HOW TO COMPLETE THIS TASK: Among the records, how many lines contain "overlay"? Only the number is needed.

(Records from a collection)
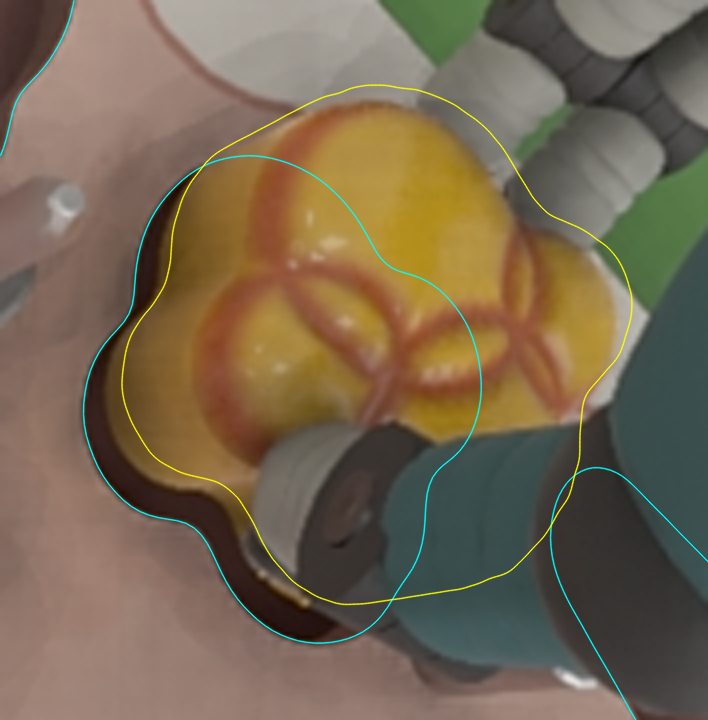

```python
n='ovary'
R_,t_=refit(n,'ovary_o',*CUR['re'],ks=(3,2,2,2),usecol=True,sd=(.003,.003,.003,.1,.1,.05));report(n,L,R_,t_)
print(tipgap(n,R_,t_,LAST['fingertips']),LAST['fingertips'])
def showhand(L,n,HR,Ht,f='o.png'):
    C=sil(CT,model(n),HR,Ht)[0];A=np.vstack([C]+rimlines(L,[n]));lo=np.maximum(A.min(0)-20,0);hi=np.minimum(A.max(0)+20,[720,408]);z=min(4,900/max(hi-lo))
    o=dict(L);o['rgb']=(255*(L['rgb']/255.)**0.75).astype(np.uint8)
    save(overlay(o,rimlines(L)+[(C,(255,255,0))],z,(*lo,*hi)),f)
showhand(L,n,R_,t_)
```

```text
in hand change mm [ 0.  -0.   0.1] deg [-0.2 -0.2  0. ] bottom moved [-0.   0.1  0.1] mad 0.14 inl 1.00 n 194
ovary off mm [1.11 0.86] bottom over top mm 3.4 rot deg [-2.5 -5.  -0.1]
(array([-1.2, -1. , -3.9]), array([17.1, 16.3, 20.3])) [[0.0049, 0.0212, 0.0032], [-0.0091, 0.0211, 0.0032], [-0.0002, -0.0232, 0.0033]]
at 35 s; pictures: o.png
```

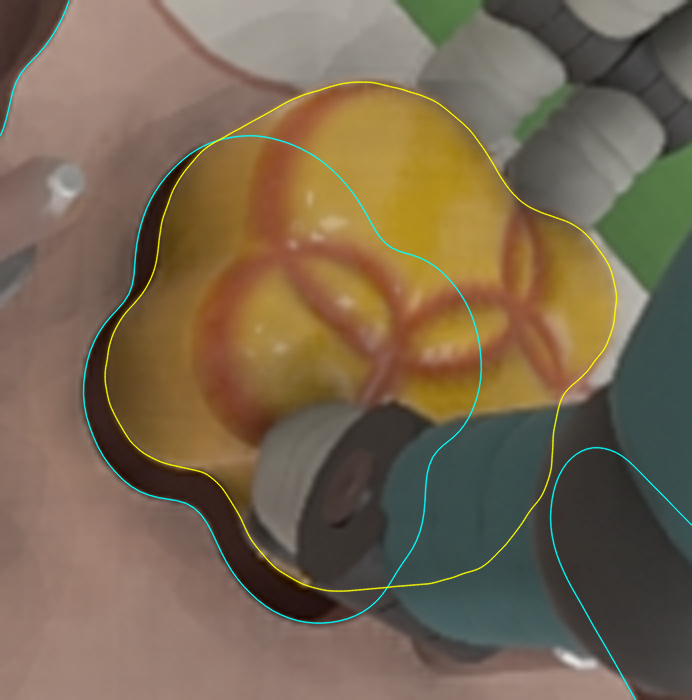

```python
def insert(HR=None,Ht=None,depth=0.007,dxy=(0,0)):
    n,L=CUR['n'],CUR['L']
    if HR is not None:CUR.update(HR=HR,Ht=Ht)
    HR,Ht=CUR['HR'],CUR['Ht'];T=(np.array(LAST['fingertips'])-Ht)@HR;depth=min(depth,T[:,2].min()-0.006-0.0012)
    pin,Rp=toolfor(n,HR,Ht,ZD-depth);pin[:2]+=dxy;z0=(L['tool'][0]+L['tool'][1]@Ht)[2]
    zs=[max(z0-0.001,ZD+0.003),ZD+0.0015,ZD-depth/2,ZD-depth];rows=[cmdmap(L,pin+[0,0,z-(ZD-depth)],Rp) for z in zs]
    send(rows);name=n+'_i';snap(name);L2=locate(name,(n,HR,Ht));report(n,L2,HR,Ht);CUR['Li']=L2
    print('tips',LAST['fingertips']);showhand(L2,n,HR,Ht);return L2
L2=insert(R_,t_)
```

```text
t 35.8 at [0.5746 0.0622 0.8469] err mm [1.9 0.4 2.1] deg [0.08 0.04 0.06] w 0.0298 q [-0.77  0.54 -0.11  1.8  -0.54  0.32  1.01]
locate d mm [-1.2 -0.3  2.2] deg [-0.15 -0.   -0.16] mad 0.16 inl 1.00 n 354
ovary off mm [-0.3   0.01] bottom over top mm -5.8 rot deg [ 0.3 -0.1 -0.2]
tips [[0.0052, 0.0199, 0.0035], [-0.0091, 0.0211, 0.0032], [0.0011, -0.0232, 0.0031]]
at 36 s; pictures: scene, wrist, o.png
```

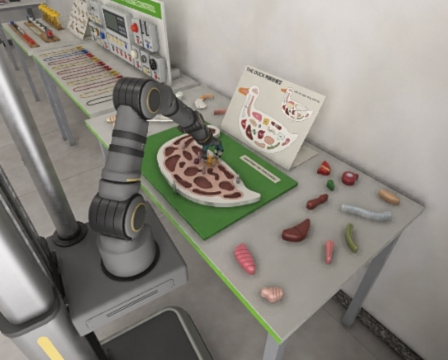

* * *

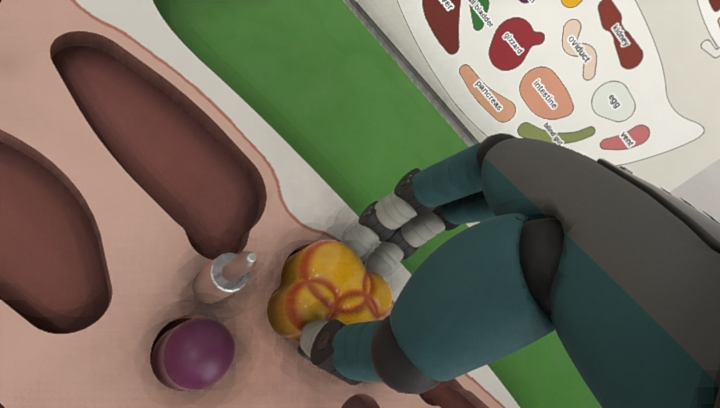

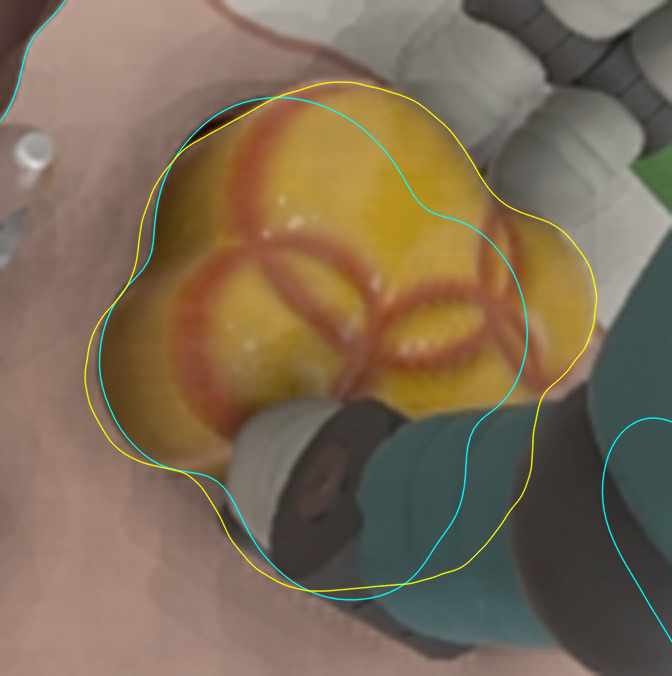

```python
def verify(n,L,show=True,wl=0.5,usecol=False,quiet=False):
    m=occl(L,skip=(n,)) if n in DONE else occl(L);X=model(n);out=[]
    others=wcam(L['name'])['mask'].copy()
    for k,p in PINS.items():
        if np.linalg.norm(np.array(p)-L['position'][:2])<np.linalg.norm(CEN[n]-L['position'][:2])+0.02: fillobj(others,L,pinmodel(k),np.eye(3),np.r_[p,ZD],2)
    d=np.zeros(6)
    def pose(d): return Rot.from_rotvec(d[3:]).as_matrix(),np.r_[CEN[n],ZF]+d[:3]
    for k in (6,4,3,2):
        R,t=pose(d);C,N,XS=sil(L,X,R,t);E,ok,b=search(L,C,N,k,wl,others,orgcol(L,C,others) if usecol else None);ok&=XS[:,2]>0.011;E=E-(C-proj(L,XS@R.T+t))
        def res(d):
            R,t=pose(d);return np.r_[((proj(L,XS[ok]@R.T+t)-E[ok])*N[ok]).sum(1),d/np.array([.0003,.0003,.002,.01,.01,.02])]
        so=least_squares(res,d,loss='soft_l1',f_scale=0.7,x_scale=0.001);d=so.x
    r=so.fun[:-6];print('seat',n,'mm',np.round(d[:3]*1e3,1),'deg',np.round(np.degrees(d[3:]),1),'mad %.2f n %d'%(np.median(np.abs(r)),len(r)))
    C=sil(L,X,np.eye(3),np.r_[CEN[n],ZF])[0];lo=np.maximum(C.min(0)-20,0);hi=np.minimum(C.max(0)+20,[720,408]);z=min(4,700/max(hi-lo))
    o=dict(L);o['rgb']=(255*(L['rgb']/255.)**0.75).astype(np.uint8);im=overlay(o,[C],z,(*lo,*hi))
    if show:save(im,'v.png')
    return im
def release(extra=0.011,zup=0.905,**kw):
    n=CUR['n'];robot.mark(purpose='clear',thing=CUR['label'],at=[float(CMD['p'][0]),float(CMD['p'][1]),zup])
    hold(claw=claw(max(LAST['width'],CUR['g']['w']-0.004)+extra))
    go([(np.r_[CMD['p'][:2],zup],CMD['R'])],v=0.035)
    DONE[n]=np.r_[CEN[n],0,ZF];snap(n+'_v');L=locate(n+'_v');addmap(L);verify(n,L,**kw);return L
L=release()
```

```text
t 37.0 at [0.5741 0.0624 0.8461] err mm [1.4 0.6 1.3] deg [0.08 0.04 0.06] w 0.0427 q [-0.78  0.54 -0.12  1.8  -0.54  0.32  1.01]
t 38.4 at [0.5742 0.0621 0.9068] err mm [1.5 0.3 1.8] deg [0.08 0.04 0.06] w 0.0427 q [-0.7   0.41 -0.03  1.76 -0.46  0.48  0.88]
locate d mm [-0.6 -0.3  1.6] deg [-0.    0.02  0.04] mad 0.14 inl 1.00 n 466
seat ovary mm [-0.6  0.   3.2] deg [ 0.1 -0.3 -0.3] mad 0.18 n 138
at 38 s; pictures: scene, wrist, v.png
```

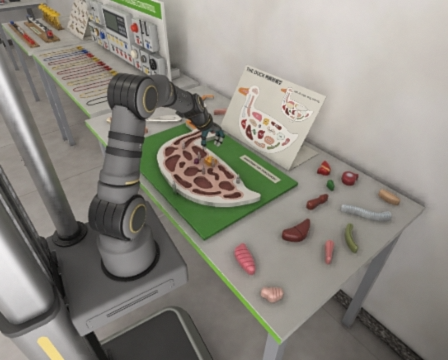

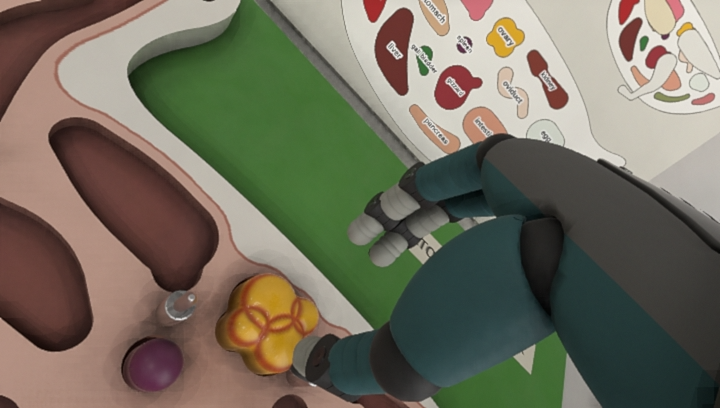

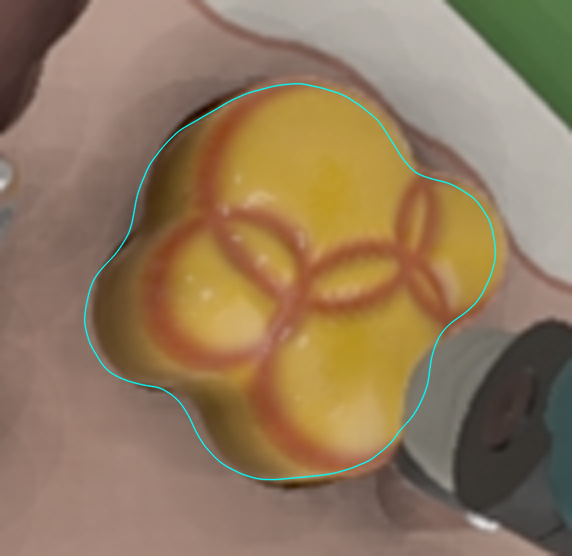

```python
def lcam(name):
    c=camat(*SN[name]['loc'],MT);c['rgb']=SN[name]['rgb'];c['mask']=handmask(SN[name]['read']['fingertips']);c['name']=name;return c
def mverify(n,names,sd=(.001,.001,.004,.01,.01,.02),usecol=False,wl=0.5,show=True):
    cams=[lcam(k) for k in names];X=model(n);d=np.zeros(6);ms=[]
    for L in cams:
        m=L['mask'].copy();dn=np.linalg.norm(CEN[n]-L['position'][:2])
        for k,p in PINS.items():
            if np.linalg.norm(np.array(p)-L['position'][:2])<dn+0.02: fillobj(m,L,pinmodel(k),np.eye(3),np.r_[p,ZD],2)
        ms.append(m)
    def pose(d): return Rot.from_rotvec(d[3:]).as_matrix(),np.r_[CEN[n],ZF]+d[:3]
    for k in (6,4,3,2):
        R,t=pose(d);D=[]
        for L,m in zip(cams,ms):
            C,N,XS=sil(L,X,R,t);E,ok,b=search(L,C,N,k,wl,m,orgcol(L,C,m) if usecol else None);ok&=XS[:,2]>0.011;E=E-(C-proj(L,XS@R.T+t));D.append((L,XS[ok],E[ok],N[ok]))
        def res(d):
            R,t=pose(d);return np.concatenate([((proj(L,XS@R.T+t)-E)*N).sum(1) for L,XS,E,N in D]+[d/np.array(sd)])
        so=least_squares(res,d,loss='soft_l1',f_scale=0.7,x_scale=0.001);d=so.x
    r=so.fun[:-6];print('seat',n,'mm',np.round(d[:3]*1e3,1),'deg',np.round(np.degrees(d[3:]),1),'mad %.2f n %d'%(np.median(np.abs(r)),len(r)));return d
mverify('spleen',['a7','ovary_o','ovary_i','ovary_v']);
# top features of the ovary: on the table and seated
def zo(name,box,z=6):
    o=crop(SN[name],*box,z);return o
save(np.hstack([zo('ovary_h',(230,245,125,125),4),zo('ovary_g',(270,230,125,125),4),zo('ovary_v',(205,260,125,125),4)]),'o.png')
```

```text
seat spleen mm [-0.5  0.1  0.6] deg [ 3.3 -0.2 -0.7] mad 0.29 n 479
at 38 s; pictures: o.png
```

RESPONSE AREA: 2